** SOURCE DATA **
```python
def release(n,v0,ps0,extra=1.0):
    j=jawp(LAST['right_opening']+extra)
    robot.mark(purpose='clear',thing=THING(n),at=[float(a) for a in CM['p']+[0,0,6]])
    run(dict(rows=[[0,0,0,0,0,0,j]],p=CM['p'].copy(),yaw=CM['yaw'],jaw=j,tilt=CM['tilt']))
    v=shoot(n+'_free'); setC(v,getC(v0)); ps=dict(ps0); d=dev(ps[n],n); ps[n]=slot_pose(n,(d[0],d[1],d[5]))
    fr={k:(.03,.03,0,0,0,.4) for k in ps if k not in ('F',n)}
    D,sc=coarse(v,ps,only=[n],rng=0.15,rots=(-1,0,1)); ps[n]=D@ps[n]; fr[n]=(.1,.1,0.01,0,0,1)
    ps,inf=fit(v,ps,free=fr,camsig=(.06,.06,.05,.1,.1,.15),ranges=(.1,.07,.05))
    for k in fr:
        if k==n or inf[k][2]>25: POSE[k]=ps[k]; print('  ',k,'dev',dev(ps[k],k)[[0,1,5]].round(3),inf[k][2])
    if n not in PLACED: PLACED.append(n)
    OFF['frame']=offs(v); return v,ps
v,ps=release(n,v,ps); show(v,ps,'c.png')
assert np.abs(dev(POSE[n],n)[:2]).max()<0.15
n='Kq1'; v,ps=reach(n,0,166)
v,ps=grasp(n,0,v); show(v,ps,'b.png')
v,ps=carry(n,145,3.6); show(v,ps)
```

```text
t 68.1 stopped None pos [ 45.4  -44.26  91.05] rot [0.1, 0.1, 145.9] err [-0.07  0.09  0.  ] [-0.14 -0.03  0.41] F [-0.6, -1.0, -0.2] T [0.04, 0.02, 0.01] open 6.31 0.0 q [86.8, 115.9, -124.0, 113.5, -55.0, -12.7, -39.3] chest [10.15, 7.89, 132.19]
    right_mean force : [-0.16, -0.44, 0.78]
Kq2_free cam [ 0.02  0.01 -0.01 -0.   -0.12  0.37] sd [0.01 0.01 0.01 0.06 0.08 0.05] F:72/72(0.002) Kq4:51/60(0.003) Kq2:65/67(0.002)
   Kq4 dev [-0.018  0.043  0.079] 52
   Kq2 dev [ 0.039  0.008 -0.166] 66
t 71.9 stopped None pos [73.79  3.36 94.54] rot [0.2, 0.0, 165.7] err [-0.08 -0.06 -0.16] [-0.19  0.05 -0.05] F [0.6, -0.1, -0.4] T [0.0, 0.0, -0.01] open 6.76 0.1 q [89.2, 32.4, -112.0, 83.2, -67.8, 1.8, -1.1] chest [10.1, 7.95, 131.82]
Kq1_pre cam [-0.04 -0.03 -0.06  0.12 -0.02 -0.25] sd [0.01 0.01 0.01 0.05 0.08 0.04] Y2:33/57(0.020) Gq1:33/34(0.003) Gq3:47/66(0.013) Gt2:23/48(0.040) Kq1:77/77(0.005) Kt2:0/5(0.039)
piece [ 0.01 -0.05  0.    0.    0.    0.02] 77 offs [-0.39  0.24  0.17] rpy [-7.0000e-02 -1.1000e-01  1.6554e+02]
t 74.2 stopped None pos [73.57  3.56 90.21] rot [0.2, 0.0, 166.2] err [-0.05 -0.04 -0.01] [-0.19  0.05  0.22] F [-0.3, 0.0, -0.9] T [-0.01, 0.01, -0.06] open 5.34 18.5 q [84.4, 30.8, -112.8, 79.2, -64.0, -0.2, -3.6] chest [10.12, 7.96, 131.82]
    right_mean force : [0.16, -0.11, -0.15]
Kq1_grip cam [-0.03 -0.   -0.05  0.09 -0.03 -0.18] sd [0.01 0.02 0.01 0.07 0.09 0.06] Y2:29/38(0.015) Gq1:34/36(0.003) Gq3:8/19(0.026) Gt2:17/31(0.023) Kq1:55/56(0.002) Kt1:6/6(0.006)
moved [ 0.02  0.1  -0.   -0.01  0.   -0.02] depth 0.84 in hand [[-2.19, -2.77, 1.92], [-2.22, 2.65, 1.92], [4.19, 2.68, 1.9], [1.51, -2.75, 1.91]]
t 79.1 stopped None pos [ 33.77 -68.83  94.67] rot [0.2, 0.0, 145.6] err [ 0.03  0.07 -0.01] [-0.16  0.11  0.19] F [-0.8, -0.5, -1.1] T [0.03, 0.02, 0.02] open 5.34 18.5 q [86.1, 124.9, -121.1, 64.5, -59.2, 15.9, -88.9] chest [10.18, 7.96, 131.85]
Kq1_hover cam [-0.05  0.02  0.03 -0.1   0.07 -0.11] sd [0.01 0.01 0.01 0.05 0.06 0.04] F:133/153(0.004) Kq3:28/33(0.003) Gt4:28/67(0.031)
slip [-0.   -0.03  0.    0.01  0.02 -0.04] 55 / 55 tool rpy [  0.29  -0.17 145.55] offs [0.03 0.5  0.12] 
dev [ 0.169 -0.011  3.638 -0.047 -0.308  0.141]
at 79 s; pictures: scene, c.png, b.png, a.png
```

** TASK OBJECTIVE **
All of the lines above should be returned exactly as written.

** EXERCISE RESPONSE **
```python
def release(n,v0,ps0,extra=1.0):
    j=jawp(LAST['right_opening']+extra)
    robot.mark(purpose='clear',thing=THING(n),at=[float(a) for a in CM['p']+[0,0,6]])
    run(dict(rows=[[0,0,0,0,0,0,j]],p=CM['p'].copy(),yaw=CM['yaw'],jaw=j,tilt=CM['tilt']))
    v=shoot(n+'_free'); setC(v,getC(v0)); ps=dict(ps0); d=dev(ps[n],n); ps[n]=slot_pose(n,(d[0],d[1],d[5]))
    fr={k:(.03,.03,0,0,0,.4) for k in ps if k not in ('F',n)}
    D,sc=coarse(v,ps,only=[n],rng=0.15,rots=(-1,0,1)); ps[n]=D@ps[n]; fr[n]=(.1,.1,0.01,0,0,1)
    ps,inf=fit(v,ps,free=fr,camsig=(.06,.06,.05,.1,.1,.15),ranges=(.1,.07,.05))
    for k in fr:
        if k==n or inf[k][2]>25: POSE[k]=ps[k]; print('  ',k,'dev',dev(ps[k],k)[[0,1,5]].round(3),inf[k][2])
    if n not in PLACED: PLACED.append(n)
    OFF['frame']=offs(v); return v,ps
v,ps=release(n,v,ps); show(v,ps,'c.png')
assert np.abs(dev(POSE[n],n)[:2]).max()<0.15
n='Kq1'; v,ps=reach(n,0,166)
v,ps=grasp(n,0,v); show(v,ps,'b.png')
v,ps=carry(n,145,3.6); show(v,ps)
```

```text
t 68.1 stopped None pos [ 45.4  -44.26  91.05] rot [0.1, 0.1, 145.9] err [-0.07  0.09  0.  ] [-0.14 -0.03  0.41] F [-0.6, -1.0, -0.2] T [0.04, 0.02, 0.01] open 6.31 0.0 q [86.8, 115.9, -124.0, 113.5, -55.0, -12.7, -39.3] chest [10.15, 7.89, 132.19]
    right_mean force : [-0.16, -0.44, 0.78]
Kq2_free cam [ 0.02  0.01 -0.01 -0.   -0.12  0.37] sd [0.01 0.01 0.01 0.06 0.08 0.05] F:72/72(0.002) Kq4:51/60(0.003) Kq2:65/67(0.002)
   Kq4 dev [-0.018  0.043  0.079] 52
   Kq2 dev [ 0.039  0.008 -0.166] 66
t 71.9 stopped None pos [73.79  3.36 94.54] rot [0.2, 0.0, 165.7] err [-0.08 -0.06 -0.16] [-0.19  0.05 -0.05] F [0.6, -0.1, -0.4] T [0.0, 0.0, -0.01] open 6.76 0.1 q [89.2, 32.4, -112.0, 83.2, -67.8, 1.8, -1.1] chest [10.1, 7.95, 131.82]
Kq1_pre cam [-0.04 -0.03 -0.06  0.12 -0.02 -0.25] sd [0.01 0.01 0.01 0.05 0.08 0.04] Y2:33/57(0.020) Gq1:33/34(0.003) Gq3:47/66(0.013) Gt2:23/48(0.040) Kq1:77/77(0.005) Kt2:0/5(0.039)
piece [ 0.01 -0.05  0.    0.    0.    0.02] 77 offs [-0.39  0.24  0.17] rpy [-7.0000e-02 -1.1000e-01  1.6554e+02]
t 74.2 stopped None pos [73.57  3.56 90.21] rot [0.2, 0.0, 166.2] err [-0.05 -0.04 -0.01] [-0.19  0.05  0.22] F [-0.3, 0.0, -0.9] T [-0.01, 0.01, -0.06] open 5.34 18.5 q [84.4, 30.8, -112.8, 79.2, -64.0, -0.2, -3.6] chest [10.12, 7.96, 131.82]
    right_mean force : [0.16, -0.11, -0.15]
Kq1_grip cam [-0.03 -0.   -0.05  0.09 -0.03 -0.18] sd [0.01 0.02 0.01 0.07 0.09 0.06] Y2:29/38(0.015) Gq1:34/36(0.003) Gq3:8/19(0.026) Gt2:17/31(0.023) Kq1:55/56(0.002) Kt1:6/6(0.006)
moved [ 0.02  0.1  -0.   -0.01  0.   -0.02] depth 0.84 in hand [[-2.19, -2.77, 1.92], [-2.22, 2.65, 1.92], [4.19, 2.68, 1.9], [1.51, -2.75, 1.91]]
t 79.1 stopped None pos [ 33.77 -68.83  94.67] rot [0.2, 0.0, 145.6] err [ 0.03  0.07 -0.01] [-0.16  0.11  0.19] F [-0.8, -0.5, -1.1] T [0.03, 0.02, 0.02] open 5.34 18.5 q [86.1, 124.9, -121.1, 64.5, -59.2, 15.9, -88.9] chest [10.18, 7.96, 131.85]
Kq1_hover cam [-0.05  0.02  0.03 -0.1   0.07 -0.11] sd [0.01 0.01 0.01 0.05 0.06 0.04] F:133/153(0.004) Kq3:28/33(0.003) Gt4:28/67(0.031)
slip [-0.   -0.03  0.    0.01  0.02 -0.04] 55 / 55 tool rpy [  0.29  -0.17 145.55] offs [0.03 0.5  0.12] 
dev [ 0.169 -0.011  3.638 -0.047 -0.308  0.141]
at 79 s; pictures: scene, c.png, b.png, a.png
```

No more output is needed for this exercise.